4. Spirochetes

Spirochetes are defined by their unique morphology (Figure 23-45) and mode of movement. Some, such as Borrelia burgdorferi and Treponema palladum, are obligate pathogens and these were discussed in Chapter 18. Others are free-living and either anaerobic or facultative and these are the focus of this section.

Spirochetes cluster together phylogentically into a large order that is distantly related to other organisms. In contrast to many other microorganisms the cellular morphology of these microbes is a good marker for their phylogeny. They can be divided into three distinct families, the Spirochaetaceae consist of the genera Borrelia, Brevinema, Cristispira, Spirochaeta, Spironema, and Treponema. The second family is the Sperpulinaceae and contains the genus Brachyspira and the third family is the Leptospiraceae consiting of the species Leptonema and Leptospira.
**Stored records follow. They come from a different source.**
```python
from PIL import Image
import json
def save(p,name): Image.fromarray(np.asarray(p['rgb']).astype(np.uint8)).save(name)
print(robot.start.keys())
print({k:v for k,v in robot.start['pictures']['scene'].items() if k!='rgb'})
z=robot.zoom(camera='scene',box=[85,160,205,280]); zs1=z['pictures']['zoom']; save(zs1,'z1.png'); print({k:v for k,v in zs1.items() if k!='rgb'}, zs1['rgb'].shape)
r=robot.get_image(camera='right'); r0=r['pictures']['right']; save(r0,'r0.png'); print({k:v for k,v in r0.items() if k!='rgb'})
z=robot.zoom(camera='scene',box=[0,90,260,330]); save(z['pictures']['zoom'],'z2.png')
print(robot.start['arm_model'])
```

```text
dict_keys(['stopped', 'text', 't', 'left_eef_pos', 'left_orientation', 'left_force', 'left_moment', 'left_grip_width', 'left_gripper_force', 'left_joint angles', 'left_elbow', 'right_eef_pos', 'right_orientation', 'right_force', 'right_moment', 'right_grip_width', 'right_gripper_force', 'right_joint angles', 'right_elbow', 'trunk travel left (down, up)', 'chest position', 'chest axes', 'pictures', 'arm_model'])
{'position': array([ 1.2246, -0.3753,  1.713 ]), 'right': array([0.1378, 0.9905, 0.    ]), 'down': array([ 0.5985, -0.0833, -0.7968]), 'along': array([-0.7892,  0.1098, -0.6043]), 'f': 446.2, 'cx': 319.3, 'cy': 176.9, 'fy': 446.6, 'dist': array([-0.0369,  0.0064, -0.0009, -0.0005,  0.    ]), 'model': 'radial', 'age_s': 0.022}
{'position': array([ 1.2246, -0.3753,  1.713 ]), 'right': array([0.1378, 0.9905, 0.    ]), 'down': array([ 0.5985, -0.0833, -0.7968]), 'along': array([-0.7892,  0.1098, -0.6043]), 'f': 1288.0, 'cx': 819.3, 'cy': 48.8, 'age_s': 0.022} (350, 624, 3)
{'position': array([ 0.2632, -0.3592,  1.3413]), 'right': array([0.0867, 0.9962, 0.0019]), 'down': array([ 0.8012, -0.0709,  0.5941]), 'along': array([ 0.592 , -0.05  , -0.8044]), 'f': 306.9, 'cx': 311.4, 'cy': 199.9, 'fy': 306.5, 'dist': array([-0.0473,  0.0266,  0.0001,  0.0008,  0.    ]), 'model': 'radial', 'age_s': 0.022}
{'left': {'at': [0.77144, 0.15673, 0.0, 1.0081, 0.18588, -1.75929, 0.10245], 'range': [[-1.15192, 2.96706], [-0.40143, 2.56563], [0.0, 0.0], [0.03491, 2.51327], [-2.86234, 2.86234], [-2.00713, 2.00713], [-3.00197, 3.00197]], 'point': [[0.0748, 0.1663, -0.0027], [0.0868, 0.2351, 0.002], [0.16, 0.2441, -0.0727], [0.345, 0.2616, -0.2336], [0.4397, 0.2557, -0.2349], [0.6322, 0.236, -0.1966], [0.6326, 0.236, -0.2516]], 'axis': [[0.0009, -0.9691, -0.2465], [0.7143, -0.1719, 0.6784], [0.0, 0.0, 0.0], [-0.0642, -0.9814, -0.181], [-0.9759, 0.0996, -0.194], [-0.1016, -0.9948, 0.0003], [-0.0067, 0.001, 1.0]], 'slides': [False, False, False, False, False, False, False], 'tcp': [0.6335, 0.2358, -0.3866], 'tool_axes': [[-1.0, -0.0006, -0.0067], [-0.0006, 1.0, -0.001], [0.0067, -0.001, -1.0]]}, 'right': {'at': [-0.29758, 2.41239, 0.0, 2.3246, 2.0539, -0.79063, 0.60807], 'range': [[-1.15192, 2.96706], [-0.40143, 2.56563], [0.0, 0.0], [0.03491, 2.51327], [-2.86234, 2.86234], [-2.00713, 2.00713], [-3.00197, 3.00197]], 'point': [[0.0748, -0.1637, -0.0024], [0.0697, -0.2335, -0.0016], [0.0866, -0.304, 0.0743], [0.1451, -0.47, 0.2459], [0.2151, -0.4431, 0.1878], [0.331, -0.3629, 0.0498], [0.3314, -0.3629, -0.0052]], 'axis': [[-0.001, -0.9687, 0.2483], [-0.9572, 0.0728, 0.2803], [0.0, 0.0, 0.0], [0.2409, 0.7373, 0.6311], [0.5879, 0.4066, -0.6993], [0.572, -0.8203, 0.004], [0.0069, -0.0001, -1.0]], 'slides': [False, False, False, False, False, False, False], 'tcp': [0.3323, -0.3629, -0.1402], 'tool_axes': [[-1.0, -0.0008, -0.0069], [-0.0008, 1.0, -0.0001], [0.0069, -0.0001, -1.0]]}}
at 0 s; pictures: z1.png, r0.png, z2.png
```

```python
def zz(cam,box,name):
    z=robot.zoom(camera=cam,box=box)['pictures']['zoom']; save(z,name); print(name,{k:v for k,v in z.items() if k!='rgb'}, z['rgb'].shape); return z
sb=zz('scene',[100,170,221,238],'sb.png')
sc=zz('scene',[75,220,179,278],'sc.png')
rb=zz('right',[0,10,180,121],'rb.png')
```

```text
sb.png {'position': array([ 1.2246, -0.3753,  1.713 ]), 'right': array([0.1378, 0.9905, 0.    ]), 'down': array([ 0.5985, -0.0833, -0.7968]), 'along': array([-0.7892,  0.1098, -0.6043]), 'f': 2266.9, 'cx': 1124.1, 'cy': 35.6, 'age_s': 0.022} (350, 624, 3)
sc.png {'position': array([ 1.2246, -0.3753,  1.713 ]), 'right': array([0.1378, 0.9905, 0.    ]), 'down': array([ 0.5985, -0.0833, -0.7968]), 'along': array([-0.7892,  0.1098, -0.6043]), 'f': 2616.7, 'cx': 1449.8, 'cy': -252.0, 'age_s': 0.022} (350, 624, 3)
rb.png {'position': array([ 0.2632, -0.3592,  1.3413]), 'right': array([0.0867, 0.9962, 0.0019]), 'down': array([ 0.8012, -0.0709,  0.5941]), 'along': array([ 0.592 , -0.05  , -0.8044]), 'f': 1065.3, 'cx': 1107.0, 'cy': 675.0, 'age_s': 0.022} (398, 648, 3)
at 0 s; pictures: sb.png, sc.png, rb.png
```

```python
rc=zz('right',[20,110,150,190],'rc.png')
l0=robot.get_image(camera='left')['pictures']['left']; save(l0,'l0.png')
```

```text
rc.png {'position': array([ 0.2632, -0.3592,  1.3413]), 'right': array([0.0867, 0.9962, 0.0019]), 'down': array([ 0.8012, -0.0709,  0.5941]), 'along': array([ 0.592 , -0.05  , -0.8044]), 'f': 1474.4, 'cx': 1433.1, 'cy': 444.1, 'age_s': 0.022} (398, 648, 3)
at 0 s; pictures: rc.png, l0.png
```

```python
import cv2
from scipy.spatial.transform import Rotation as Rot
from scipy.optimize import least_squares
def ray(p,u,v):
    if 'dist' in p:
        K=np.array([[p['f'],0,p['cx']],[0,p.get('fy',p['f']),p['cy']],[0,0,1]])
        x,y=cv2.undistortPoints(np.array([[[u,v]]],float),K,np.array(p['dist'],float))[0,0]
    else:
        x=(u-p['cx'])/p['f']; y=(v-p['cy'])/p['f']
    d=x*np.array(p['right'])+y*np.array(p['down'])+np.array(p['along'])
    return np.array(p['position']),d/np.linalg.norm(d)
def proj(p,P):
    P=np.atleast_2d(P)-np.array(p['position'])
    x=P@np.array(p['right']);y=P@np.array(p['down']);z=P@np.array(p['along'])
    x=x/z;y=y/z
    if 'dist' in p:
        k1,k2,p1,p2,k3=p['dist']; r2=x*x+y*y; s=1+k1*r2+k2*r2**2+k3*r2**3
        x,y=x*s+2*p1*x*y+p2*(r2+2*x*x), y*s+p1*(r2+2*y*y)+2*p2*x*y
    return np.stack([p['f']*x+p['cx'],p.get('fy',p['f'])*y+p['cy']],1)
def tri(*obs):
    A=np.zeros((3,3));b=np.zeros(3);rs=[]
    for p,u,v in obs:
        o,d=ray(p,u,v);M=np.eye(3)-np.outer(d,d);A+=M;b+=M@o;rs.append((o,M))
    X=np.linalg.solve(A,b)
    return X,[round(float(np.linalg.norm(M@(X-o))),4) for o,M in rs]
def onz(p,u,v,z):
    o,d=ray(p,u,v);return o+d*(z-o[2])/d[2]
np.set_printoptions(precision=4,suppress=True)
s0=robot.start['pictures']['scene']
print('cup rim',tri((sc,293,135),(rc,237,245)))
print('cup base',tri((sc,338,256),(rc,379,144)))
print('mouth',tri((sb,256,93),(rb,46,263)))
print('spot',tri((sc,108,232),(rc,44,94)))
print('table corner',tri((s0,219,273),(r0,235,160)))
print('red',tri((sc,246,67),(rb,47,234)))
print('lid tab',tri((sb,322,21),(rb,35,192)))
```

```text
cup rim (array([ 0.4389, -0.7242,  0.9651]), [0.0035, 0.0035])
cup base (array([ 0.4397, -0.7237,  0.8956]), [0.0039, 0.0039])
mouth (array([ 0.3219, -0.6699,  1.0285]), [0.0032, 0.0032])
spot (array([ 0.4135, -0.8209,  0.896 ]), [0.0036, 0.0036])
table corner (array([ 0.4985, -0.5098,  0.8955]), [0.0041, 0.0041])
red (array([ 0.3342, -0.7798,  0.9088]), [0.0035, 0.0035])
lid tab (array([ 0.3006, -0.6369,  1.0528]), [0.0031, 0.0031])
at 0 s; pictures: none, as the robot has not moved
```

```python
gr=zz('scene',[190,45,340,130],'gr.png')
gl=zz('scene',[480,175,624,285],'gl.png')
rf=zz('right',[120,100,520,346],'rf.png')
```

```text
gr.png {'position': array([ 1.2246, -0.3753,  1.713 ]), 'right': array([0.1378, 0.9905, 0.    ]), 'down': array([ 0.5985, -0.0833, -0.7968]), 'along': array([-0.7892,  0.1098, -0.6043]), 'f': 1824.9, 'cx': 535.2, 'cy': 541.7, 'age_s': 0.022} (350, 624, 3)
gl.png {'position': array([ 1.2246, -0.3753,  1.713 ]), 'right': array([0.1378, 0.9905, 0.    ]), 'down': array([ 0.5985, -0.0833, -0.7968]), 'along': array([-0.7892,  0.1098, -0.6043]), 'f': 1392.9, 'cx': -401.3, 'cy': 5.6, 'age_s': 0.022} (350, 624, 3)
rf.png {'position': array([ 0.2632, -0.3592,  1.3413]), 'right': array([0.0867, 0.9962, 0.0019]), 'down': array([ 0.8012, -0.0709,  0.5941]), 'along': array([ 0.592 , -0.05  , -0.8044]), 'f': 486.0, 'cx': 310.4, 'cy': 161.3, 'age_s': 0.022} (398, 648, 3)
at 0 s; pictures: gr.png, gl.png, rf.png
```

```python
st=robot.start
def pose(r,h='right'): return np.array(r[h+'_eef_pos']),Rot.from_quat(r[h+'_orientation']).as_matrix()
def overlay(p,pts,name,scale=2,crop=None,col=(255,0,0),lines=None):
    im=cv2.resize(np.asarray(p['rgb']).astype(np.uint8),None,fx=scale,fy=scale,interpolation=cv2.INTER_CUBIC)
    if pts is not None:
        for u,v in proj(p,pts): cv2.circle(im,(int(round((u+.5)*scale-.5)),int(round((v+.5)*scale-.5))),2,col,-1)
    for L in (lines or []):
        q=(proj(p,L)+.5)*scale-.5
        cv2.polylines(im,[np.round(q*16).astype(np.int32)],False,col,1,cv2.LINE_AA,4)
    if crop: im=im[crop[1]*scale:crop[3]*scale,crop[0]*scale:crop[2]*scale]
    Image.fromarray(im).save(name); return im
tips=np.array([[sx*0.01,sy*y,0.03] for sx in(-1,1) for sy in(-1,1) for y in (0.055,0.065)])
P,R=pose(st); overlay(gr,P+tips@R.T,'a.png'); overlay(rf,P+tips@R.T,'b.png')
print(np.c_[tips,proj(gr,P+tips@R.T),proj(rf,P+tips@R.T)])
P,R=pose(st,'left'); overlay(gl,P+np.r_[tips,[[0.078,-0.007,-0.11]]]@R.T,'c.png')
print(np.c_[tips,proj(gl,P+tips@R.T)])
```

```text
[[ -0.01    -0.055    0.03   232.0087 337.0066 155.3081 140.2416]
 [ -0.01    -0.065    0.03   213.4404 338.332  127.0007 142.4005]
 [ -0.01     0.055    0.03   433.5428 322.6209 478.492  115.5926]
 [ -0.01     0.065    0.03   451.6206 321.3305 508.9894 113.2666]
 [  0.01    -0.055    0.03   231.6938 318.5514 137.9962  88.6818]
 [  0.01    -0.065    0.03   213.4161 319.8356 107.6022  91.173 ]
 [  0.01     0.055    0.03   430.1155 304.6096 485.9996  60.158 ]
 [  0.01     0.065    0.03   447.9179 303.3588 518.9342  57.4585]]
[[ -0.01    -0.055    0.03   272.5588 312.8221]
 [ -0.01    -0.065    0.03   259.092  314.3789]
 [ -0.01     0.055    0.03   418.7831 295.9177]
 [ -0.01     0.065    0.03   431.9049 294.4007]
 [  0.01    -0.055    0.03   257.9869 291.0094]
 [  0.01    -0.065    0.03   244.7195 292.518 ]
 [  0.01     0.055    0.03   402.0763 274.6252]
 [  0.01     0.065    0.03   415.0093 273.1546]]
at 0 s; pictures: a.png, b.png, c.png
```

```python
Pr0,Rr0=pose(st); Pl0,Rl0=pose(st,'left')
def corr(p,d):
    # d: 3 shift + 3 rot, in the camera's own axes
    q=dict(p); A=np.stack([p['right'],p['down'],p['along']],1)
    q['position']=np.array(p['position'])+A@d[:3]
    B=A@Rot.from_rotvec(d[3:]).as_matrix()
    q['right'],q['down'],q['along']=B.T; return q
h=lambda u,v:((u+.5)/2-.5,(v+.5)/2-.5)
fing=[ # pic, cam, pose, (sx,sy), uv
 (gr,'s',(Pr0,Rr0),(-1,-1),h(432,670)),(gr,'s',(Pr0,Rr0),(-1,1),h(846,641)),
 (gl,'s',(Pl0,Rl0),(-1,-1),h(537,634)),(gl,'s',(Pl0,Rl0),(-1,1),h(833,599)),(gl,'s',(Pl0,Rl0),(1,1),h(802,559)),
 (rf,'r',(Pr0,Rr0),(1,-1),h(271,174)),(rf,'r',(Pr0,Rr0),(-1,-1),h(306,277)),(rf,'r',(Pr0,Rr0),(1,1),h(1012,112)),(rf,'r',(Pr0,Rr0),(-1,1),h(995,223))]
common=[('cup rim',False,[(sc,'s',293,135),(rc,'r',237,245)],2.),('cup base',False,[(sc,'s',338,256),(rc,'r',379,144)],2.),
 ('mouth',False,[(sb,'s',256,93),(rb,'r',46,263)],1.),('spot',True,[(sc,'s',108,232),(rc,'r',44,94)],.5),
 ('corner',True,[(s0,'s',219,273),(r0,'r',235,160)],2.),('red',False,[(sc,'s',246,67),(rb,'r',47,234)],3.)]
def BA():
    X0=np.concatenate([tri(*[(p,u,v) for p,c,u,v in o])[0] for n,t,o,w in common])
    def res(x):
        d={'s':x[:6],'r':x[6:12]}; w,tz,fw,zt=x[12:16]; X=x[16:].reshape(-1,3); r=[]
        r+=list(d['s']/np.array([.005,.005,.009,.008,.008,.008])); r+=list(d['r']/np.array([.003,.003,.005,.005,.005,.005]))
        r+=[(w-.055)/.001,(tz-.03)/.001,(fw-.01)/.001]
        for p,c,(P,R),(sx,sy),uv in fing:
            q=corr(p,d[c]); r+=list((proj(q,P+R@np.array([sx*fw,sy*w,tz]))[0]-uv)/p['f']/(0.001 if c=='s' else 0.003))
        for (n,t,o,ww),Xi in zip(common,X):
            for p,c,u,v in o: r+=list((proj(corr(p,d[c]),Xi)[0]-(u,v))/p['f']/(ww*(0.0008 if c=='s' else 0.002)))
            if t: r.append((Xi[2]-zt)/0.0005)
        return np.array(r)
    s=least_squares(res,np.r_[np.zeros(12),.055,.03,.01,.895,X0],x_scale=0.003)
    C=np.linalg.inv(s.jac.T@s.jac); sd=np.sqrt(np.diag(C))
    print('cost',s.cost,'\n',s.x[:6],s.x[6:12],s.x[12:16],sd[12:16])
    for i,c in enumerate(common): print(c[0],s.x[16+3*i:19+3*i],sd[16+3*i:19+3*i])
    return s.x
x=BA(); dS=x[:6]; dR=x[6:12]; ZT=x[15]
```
Despite their overall cell wall structure being that of gram-negative bacteria, spirochetes have a unique cell morphology. The outer member is typical of gram-negative bacteria, but the arrangement of structures inside this membrane is unique to the spirochetes. Inside of the outer membrane is a helical cell body containing the peptidoglycan-cell membrane complex, the cytoplasm and the nuclear region (Figure 23-46). The helical body wraps around a central axis that is filled by proteinaceous filaments, which resemble flagella and are called axial filaments or endoflagella. In most spirochetes the two sets of endoflagella are inserted into opposite poles of the helical cell and they overlap in the middle.

Figure 23-46 diagram showing cell morphology and axial filament construction] FIG TYPE 1L

Spirochetes are common in a wide range of aqueous environments: both marine and freshwater, high and low salt, and low to high temperatures. In general, free-living spirochetes tend to be found in environments rich in decaying plant material, where they probably ferment sugars released by the action of other microbes. There is some evidence that they even form cooperative arrangements with cellulolytic bacteria. Spirochetes are not apparently widely distributed in the deep sea, though they have been successfully isolated from some samples. Most are mesophiles, but a few species are able to grow at thermophilic temperatures. For example,Spirochaeta thermophila and Spirochaeta caldaria, both from thermal springs, have optimum growth temperatures of 67 and 50 °C, respectively.

Fig 23-45 [A few photomicrographs of the spirochetes] PHOTOS TYPE 1P

Spirochetes have a limited metabolism and can only ferment a few types of organic molecules. They ferment carbohydrates to acetate, ethanol, CO₂, and H₂ as major end products. All spirochetes so far examined use the Embden-Meyerhoff-Parnas pathway to take glucose to pyruvate. Under anaerobic conditions this is converted to acetate and ethanol using common fermentative pathways. Interestingly, the facultative anaerobes in the group use both oxidative phosphorylation and substrate level phosphorylation in the presence of air and seem to be dependent on at least some fermentation. The TCA cycle has not been detected in these microbes, and it is unclear how they get their ATP by oxidative phosphorylation.

The motility of these microorganisms is also unique and has been studied since their original isolation. Most observations have been made in Spirochaeta aurantia and Borrelia burgdorferi but due to the similarity within the group, what has been learned probably applies to other spirochetes. There are two types of motion observed, the microbe spins about its helical axis and this causes it to corkscrew through the solution. This drilling motion enables the microbe to move through liquids 10 times more viscous than can be handled by flagellated bacteria such as E. coli and Pseudomonas. This type of motility may also explain how the pathogenic spirochetes are capable of penetrating nearly every tissue of the host during growth. The second type of motion is a flexing or twitching motion, which causes the microbe to change direction. In solution the bacteria swim in nearly straight lines and then stop and either reverse rotation to move in the opposite direction or flex to reorient themselves and to swim in a new direction.

A mechanism for this motility is proposed in Figure 23-47. In this model, motors at the ends of the microbe drive rotation of the endoflagella, such that spinning the endoflagella in one direction causes the rotation of the cell body in the opposite direction. When the flagella at one end is spinning clockwise and the flagella at the other end is spinning counter-clockwise, the cell body rotates and causes straight swimming. If both flagella spin in the same direction, the forces oppose each other and cause the microbe to flex.

Figure 23-47 : Motility mechanisms of the spirochetes] FIG TYPE 1L

Chemotaxis toward various carbohydrates has been observed in Spirochaeta aurantia, as has chemotaxis toward rabbit serum in Borrelia burgdorferi. B. burgdorferi will also move away from ethanol and butanol. The genome sequence for B. burgdorferi has genes reminiscent of those that encode the chemotaxis system of E. coli, so the signaling methods might be similar.